From 6 April 2018 a new way of dealing with Section 75 Debts has been introduced for all multi-employer defined benefit schemes – the Deferred Debt Arrangement (DDA).

The purpose of a DDA is to introduce an option to allow the trustees and the departing employer to agree to defer the departing employer's requirement to pay the often substantial Section 75 debts, which could be triggered when they no longer employ active members of a Scheme. The threat of a Section 75 debt has kept many employers and their employees within Schemes with increasing and unaffordable costs of accrual for some time. The DDA may be an effective way to deal with these situations.
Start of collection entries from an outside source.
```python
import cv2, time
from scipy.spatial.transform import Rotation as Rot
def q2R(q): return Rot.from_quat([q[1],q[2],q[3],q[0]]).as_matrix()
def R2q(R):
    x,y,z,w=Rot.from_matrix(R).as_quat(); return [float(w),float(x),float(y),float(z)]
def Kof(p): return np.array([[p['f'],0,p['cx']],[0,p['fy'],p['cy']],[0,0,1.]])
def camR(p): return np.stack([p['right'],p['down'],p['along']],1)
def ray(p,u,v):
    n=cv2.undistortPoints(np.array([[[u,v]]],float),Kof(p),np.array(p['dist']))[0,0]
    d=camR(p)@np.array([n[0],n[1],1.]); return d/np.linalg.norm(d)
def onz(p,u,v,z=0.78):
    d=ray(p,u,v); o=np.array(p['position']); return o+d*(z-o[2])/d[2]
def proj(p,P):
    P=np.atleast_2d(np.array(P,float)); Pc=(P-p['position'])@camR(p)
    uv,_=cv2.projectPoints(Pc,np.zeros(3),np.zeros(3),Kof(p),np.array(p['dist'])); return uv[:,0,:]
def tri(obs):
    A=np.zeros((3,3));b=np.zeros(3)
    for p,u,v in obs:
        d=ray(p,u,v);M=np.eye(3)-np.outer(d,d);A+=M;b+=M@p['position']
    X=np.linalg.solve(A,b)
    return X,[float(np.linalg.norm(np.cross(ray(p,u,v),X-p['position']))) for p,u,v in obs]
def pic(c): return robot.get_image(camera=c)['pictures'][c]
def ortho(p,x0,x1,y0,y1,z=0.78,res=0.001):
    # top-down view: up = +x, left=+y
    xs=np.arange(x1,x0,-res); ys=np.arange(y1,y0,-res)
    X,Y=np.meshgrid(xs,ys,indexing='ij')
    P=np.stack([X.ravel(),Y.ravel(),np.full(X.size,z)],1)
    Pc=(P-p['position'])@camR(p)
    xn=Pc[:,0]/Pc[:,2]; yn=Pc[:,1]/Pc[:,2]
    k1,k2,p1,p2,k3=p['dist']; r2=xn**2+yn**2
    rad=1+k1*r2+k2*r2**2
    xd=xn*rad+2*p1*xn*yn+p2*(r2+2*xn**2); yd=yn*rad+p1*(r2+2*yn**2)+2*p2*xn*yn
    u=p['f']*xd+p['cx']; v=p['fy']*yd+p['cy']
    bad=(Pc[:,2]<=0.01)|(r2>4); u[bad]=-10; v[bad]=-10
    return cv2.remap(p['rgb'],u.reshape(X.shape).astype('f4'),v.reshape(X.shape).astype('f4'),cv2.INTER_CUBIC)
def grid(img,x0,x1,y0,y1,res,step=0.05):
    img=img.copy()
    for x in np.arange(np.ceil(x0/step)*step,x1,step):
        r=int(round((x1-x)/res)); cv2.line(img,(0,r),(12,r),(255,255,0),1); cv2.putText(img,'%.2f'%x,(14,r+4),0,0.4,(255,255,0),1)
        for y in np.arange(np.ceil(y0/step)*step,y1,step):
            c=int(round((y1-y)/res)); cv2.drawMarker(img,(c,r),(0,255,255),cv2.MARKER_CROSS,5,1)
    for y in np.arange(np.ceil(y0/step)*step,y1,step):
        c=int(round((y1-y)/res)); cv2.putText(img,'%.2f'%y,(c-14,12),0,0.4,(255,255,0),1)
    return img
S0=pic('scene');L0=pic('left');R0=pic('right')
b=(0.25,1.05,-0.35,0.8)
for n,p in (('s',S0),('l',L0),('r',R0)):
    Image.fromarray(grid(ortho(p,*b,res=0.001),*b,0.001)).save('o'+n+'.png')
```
A DDA allows a departing employer, with the consent of the Trustees, to postpone a debt whilst remaining liable for all other obligations under the Scheme. Before granting their consent, Trustees must be satisfied that the departing employer will be able to continue to meet its remaining obligations. Therefore, Trustee consent will not be granted where the Scheme is under PPF assessment or in the process of being wound up. 

Furthermore, the Trustees must ensure that a PPF assessment is unlikely to begin within the next 12 months, or that the departing employer's covenant with Scheme is not likely to materially weaken in the next 12 months before allowing a DDA to take effect. There must also be other participating employers within the Scheme, sponsoring active members.

In theory, the Section 75 debt could be deferred indefinitely. However, it is likely that the Trustees will have a deferred payment arrangement in place to allow the deferred employer to pay their debt to the Scheme over time.

Ultimately, the power – and the responsibility – lies with the Trustees. They hold a unilateral power to end the DDA and trigger an exit debt if they believe the deferred employer's covenant has materially weakened. 

This, however, will require continuous scrutiny of the employer's financial situation and regular advice from advisers. Trustees must also consider the fact that a departing employer entered into a DDA to avoid a substantial exit debt and therefore, triggering this debt later may force the employer into insolvency.

The DDA will also be brought to an end if the deferred employer subsequently employs an active member of the scheme or if all employers of the scheme cease to employ active members.

While an early flurry of employers consider the benefits of a DDA, Trustees (and their advisers) must ensure a DDA is the best course of action for the Scheme, the departing and continuing employers and, most importantly, the members.

The content of this article is intended to provide a general guide to the subject matter. Specialist advice should be sought about your specific circumstances.